Hyde v. Melvin

Vah Ness, J.

delivered the opinion of the court. Several objections are made to the plaintiff’s right of recovery in this case ; first, that the defendant intended to order out his company merely for the purpose of enrolling it. The words of the act are, “ That no officer, or other person, shall call out, or order any of the militia of this state to appear or exercise, on any day,” &c. so that if it were even competent to the defendant to set up his private views or object in calling out his company, in opposition to his written directions to Ward, this case still comes within the statute. No officer is permitted to order any of the militia even to appear, during any election, or within ten days previous thereto.

Second, it is objected that the defendant acted by command of his colonel. This is no excuse, even if the fact were as alleged, for it would only prove the colonel to be equally culpable. But the order from the colonel does not afford the defendant the least apology. It does not direct him to call out or •order his company to appear or exercise; and even if through *524ignorance the defendant might so have understood it, it cxmtained no directions as to time.

Thirdly, it is said that Ward had not received his warrant as a corporal, and was not, therefore, legally authorized to execute the defendant’s order. Whether Ward was a non-commissioned officer who had duly received his warrant, is perfectly immaterial. None of the non-commissioned officers in the defendant’s campany had received their warrants, though they had all been regularly appointed.
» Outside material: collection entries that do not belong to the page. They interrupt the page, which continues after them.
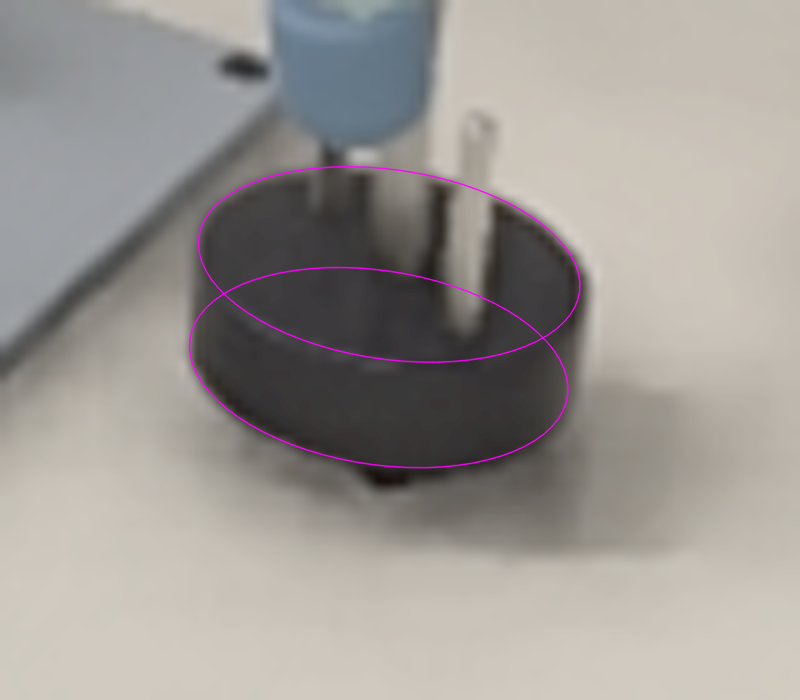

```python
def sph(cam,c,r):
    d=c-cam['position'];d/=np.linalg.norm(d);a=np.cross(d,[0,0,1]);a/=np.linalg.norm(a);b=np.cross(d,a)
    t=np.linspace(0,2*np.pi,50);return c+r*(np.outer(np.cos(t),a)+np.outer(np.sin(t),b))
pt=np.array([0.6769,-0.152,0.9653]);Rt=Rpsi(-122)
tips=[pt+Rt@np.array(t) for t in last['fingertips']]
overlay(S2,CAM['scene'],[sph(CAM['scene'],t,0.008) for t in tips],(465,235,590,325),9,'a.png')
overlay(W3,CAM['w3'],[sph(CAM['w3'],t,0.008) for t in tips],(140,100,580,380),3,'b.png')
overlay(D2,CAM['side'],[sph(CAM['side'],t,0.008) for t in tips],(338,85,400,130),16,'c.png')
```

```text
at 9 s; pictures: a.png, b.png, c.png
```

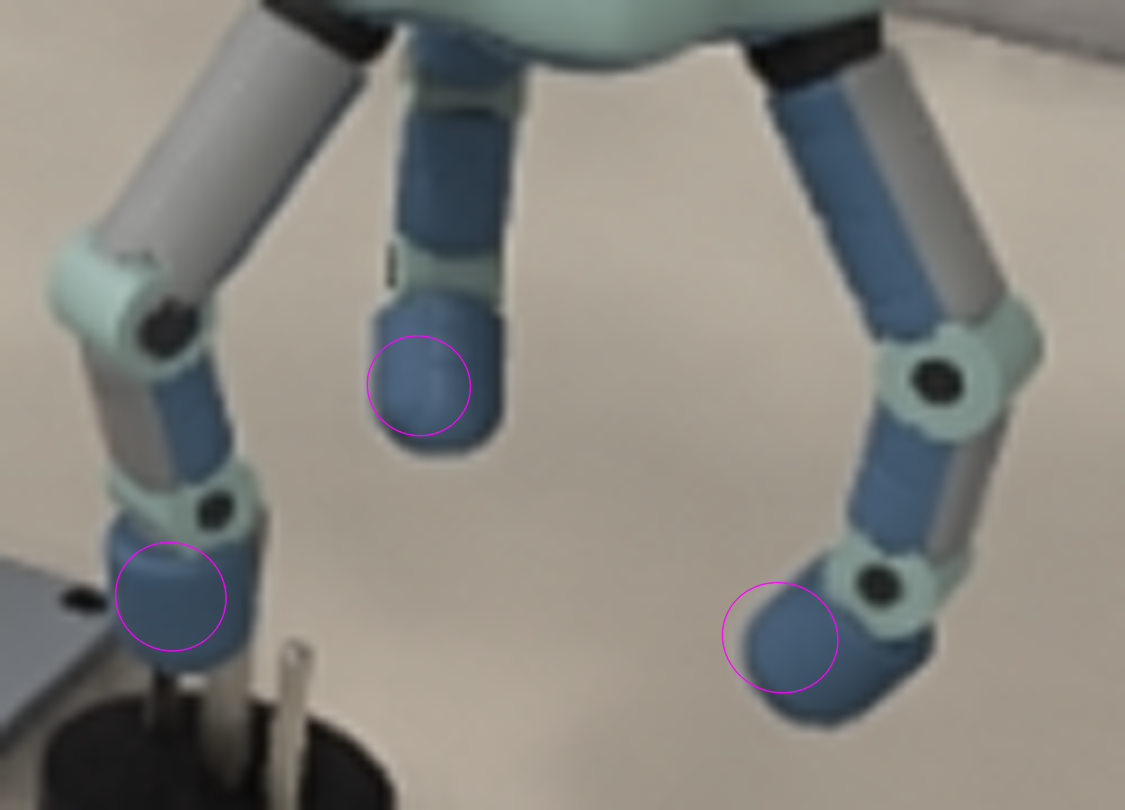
Ward was appointed a corporal, and, in pursuance of a written order from the defendant, warned the plaintiff to appear, equipped according to law, to perform military duty; and the defendant cannot be allowed to set up his not having a regular warrant.

Lastly, it is urged that the defendant was ignorant of the statute, and that he has, therefore, not incurred the penalty imposed, for a violation of what most certainly is a wise and salutary provision in the election law. I notice this objection, only because it is made. Every officer is bound and presumed to know the duties appertaining to his station, and the penalties to which he is exposed. To show, however, that this is probably a mere pretence, I would observe that the 25th section of the present election law (upon which this suit is brought) is an exact copy of the 18th section of the former election law, passed in 1801, so that the law on this subject had, for thirteen years, been just as it was when this transgression was committed, The plaintiff is entitled to judgment.